Furthermore, despite local residents' request to compare local cancer rates to national rates, PADOH continues to compare local rates to state rates. But Pennsylvania has the fifth-highest cancer rate in the nation. What would happen if PADOH were to compare local rates to the national rate? Dante Picciano of the Tamaqua environmental nonprofit Army for a Clean Environment did just that:

"The U.S. annual incidence rate for cervical cancer is 8.4 cases per 100,000," Picciano writes. "Schuylkill County has 15.2 cases per 100,000. The national average for colon and rectum cancer is 53.1 cases per 100,000. Schuylkill County has 71.5 cases per 100,000.
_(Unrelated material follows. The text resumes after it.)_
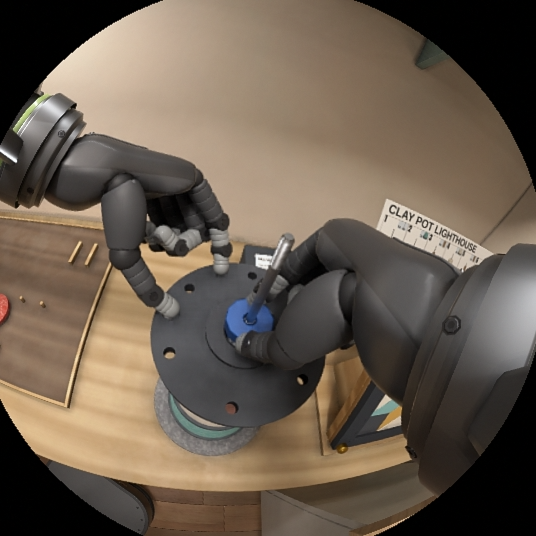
"DOH reports a total of 354 cases of polycythemia vera throughout the entire state for 2001-2002. Luzerne County has 32 cases (9%) and Schuylkill County had 12 cases (3.4%). In other words, Luzerne and Schuylkill County had 12.4% (44 cases) of polycythemia vera in the state during 2001-2002. If you assume a conservative occurrence rate of 1 case per 50,000 people per year, Luzerne and Schuylkill Counties would need a population of 1,100,000 (22 x 50,000) to be within the normal rate for the state. In fact, Luzerne and Schuylkill Counties have a combined population of approximately 470,000. Thus, polycythemia vera is occurring at about 2.3 times the normal rate in Schuylkill and Luzerne Counties."
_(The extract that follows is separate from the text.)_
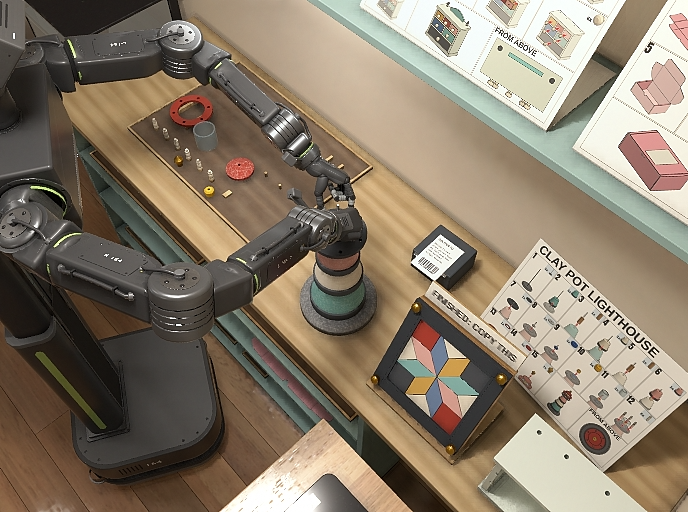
PADOH's single-minded focus on cancer also limits the study's usefulness. Even though locals report what seem to be high rates of other autoimmune disorders including Graves' disease and multiple sclerosis, PADOH looked only at cancer. And the study was lazy in its methodology. Faced with the serious concern that something's wrong with a community's health, PADOH didn't bother to send anyone to talk with local residents or even to survey them by mail or phone. PADOH staff simply sat at their desks, crunched some readily available numbers, and drew conclusions utterly disconnected from the reality on the ground.
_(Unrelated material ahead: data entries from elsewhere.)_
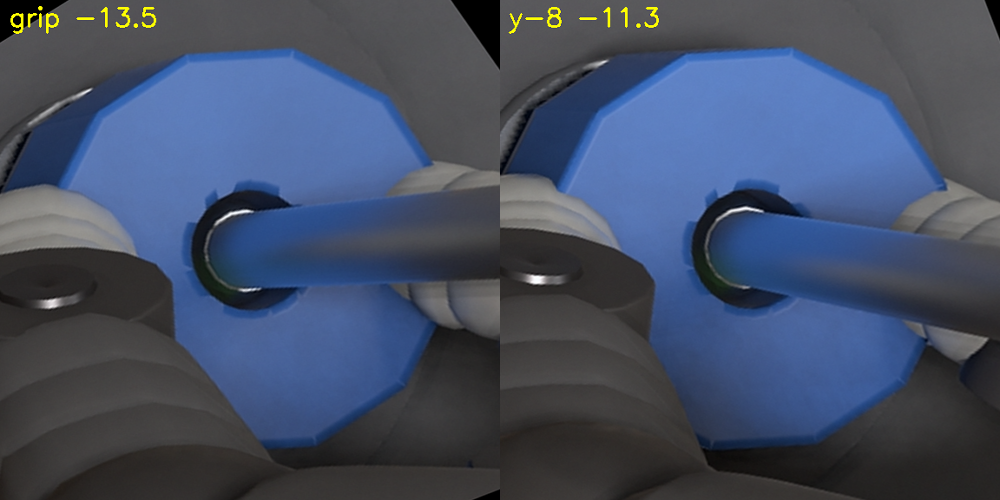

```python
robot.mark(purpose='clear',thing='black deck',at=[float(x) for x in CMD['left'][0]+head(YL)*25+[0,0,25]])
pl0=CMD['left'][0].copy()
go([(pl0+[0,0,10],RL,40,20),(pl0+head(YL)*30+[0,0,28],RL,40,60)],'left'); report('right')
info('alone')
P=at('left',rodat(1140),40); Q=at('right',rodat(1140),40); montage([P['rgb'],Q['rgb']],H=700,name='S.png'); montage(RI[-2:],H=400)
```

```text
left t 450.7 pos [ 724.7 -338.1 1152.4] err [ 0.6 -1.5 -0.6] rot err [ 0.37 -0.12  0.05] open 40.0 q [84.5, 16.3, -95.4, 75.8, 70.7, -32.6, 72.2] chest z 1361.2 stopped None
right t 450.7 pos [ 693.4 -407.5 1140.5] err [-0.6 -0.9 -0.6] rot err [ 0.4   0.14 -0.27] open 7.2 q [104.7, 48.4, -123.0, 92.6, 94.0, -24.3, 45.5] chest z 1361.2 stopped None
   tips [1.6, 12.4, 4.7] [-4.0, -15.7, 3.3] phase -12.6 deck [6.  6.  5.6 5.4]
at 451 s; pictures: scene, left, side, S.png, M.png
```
Hello, PADOH? Too many people in the Hometown area are sick. If you don't believe me, ask the doctors. Ask the pharmacists. Ask the oncologists. There's something wrong there. When are you going to stop fiddling with statistics and do something to help people? In tiny little Still Creek alone, three people are suffering from PV. Doesn't that set off alarm bells for you? And it's not just PV. When my father was dying of kidney cancer in 1998, three other men in that Hometown neighborhood - one next door to my family's house, one four doors away, the other five doors away - also were suffering from kidney cancer. They have all since died. Within a few doors of my family's home, there have been at least two brain cancers, six breast cancers, an intestinal cancer, lung cancer, testicular cancer, three cases of Graves' disease, two Parkinson's disease, one rheumatoid arthritis, and one polymyositis, a rare autoimmune disorder in which the body attacks its own muscles. And have you heard about all the cases of multiple sclerosis in Hometown?

Doesn't all that autoimmune illness in one small, rural community worry you? Don't you want to know what's happening there? Don't you think a door-to-door survey is in order to assess residents' health?

Or could it be that you don't really want to know what's going on? Could it be that you're seeking not the truth about Hometown's health but plausible deniability?

Because that's what it's starting to look like.